Their ranks are steadily growing, even in the beating heart of Trump County, where Facebook posts about the detention center still draw hateful anti-immigrant rants. But Erickson said she’s finding that minds can be changed. She related one recent encounter as she was going door-to-door with brochures and a petition about Moshannon Valley, when a man wearing a veterans-for-MAGA hat in a truck with an American flag hanging off the back asked her what she was doing.
She said her brochure initially inspired a Fox News-flavored diatribe about criminal immigrants and migrant caravans, but when Erickson patiently explained that the overwhelming number of detainees have no criminal record and that the government spends as much as $5.5 million a month to lock them up, the man grew silent.
“They just took away my food stamps,” he finally said. Then he signed the petition.
Now, some 17 months into Trump’s mass-deportation regime that has filled Moshannon Valley, Delaney Hall, and other dots on the archipelago to the brim, that Pennsylvania veteran joined a growing number of Americans realizing that a slow-boiling humanitarian crisis is about to explode from coast to coast.

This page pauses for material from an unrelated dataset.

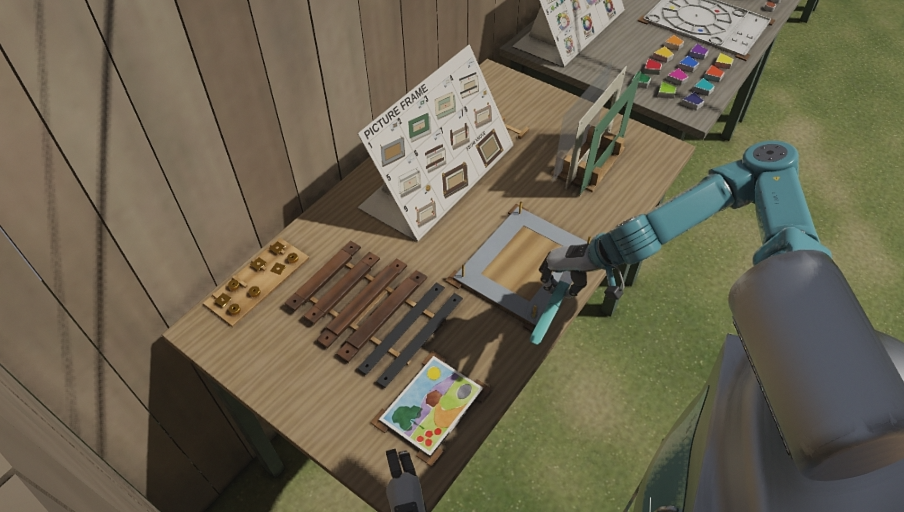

The growing stories of medical neglect are the inevitable consequence of mass arrests and cut-rate detention sites, with warehouse concentration camps waiting in the wings. Anne Frank died of typhus. Now Aly is dying from kidney disease — unless enough folks from the backstreets of Newark to the woodlands of central Pennsylvania fight back with our voices and our own bodies. We should not — cannot — wait until Aly dies to avenge what is happening here.
Until Izzy Aly is free, none of us are free.